Sur le préjudice moral et le trouble anormal du voisinage résultant de l'absence de garantie d'innocuité du risque, il existe un précédent notable : l'arrêt de la (cour d'appel de Versailles du 4 février 2009, n° 08/08775). Avant cela, le tribunal de grande instance de Toulon, le 20 mars 2006, avait déjà retenu l'existence d'un préjudice moral des requérants (décision ensuite réformée par la cour d'appel d'Aix-en-Provence).
2. De l'action des pouvoirs publics pour accélérer le maillage du territoire et limiter les possibilités de recours
Les pouvoirs publics poussent au contraire au déploiement des antennes relais. La loi ELAN (loi n° 2018-1021 du 23 novembre 2018) a fixé un délai d'un mois seulement, contre deux mois auparavant, aux opérateurs entre le dépôt de leur dossier d'information auprès du maire et le dépôt de leur demande d'autorisation d'urbanisme pour l'installation d'une implantation radioélectrique.
La loi a également réduit à un mois seulement le délai entre le dépôt du dossier d'information du maire et le début des travaux pour les installations existantes. Le but est clairement d'accélérer la couverture très haut débit.
Un régime dérogatoire a même été créé, jusqu'au 31 décembre 2022, pour l'installation de la 4G sur des sites existants ne faisant pas l'objet d'une extension substantielle : dans ce cas, une simple information préalable du maire suffisait, et le maire ne pouvait plus retirer la décision d'urbanisme autorisant — ou ne s'opposant pas à — l'implantation d'antennes de radiotéléphonie mobile.
L'article 62 de la loi ELAN a par ailleurs mis fin à des dispositifs de la loi Abeille (loi n° 2015-136 du 9 février 2015) qui permettaient un contrôle de l'implantation des antennes relais, notamment par la concertation publique.
La marche forcée vers un maillage de l'ensemble du territoire a donc incité les pouvoirs publics à raccourcir les délais, ce qui ne convient pas toujours à ceux qui restent méfiants au nom du principe de précaution.
Enfin, à compter de l'entrée en vigueur de la loi (fin 2018) et jusqu'au 31 décembre 2022, la loi ELAN a prévu, par dérogation à l'(article L. 424-5 du code de l'urbanisme), que les décisions autorisant ou ne s'opposant pas à l'implantation d'antennes de radiotéléphonie mobile ne pouvaient plus être retirées.
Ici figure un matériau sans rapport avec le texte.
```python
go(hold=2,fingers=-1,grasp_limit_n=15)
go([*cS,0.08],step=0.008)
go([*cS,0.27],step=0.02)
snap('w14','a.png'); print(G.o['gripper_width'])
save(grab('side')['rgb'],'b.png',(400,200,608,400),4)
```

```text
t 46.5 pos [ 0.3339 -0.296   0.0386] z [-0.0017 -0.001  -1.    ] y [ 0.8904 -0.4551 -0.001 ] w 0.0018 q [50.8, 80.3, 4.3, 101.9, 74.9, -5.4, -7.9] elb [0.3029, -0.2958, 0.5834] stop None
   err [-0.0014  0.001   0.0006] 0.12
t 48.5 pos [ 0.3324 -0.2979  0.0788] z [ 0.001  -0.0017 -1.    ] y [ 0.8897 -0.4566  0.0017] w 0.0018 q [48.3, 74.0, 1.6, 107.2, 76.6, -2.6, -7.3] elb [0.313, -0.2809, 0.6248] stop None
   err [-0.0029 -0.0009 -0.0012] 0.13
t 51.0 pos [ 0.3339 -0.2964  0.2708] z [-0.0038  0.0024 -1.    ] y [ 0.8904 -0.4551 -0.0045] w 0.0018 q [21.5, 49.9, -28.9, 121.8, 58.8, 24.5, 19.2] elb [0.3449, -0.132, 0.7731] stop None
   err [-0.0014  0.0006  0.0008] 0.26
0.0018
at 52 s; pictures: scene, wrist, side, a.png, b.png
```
Il devenait dès lors inutile de déposer un recours gracieux auprès du maire, puisque celui-ci ne pouvait pas retirer sa décision : il fallait donc saisir directement le tribunal administratif d'un recours. Autant dire que beaucoup de requérants qui ignoraient cette subtilité risquaient de tomber dans le piège tendu par le législateur…
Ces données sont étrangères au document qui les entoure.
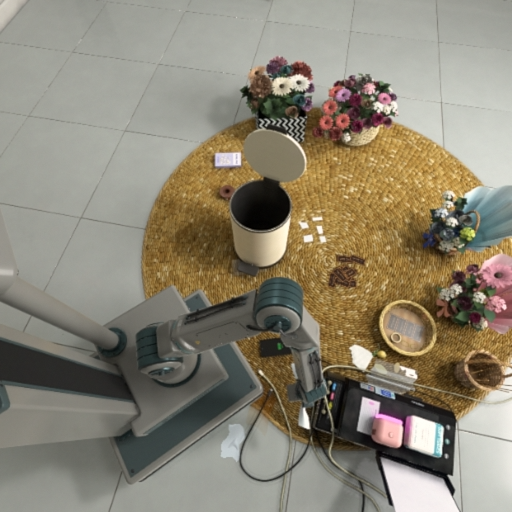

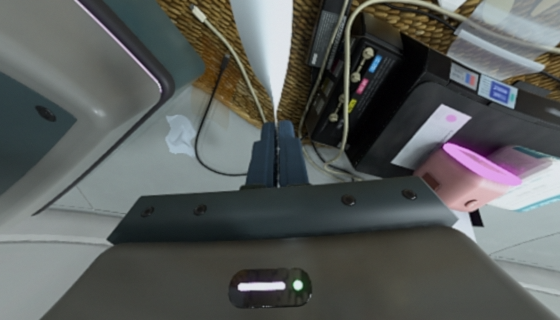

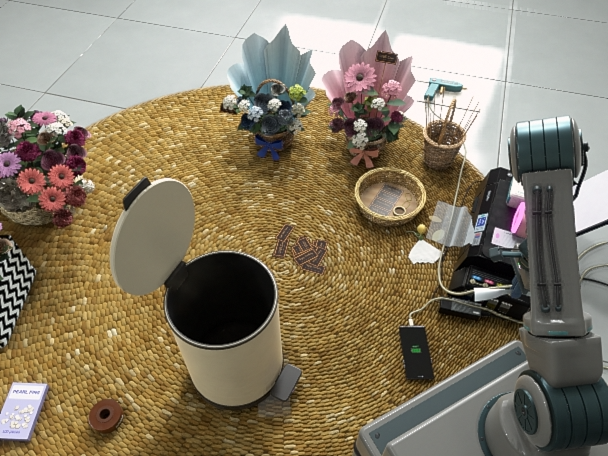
Mise à jour (2026). Ce dispositif expérimental d'interdiction de retrait n'a pas été prorogé : il a pris fin au 1er janvier 2023. Le droit commun de l'article L. 424-5 du code de l'urbanisme (retrait possible dans les trois mois si la décision est illégale) s'applique donc de nouveau aux décisions postérieures.
Il faut enfin rappeler que l'autorisation d'urbanisme ne dispense pas l'opérateur d'une autorisation distincte au titre du code des postes et des communications électroniques : l'implantation d'une station radioélectrique est en principe subordonnée à l'accord préalable de l'Agence nationale des fréquences (ANFR) (article L. 43 du code des postes et des communications électroniques), délivré à l'issue de la procédure interministérielle de coordination dite COMSIS (commission des sites et servitudes). Cet accord n'est toutefois pas requis pour les installations de très faible puissance, dont la puissance isotrope rayonnée équivalente (PIRE) est inférieure à 5 watts (article R. 20-44-11, 5°, du même code), l'ANFR devant alors simplement être tenue informée. Ce maillage technique est massif : plus de 70 000 autorisations ont été délivrées pour des stations d'une puissance supérieure à 5 watts.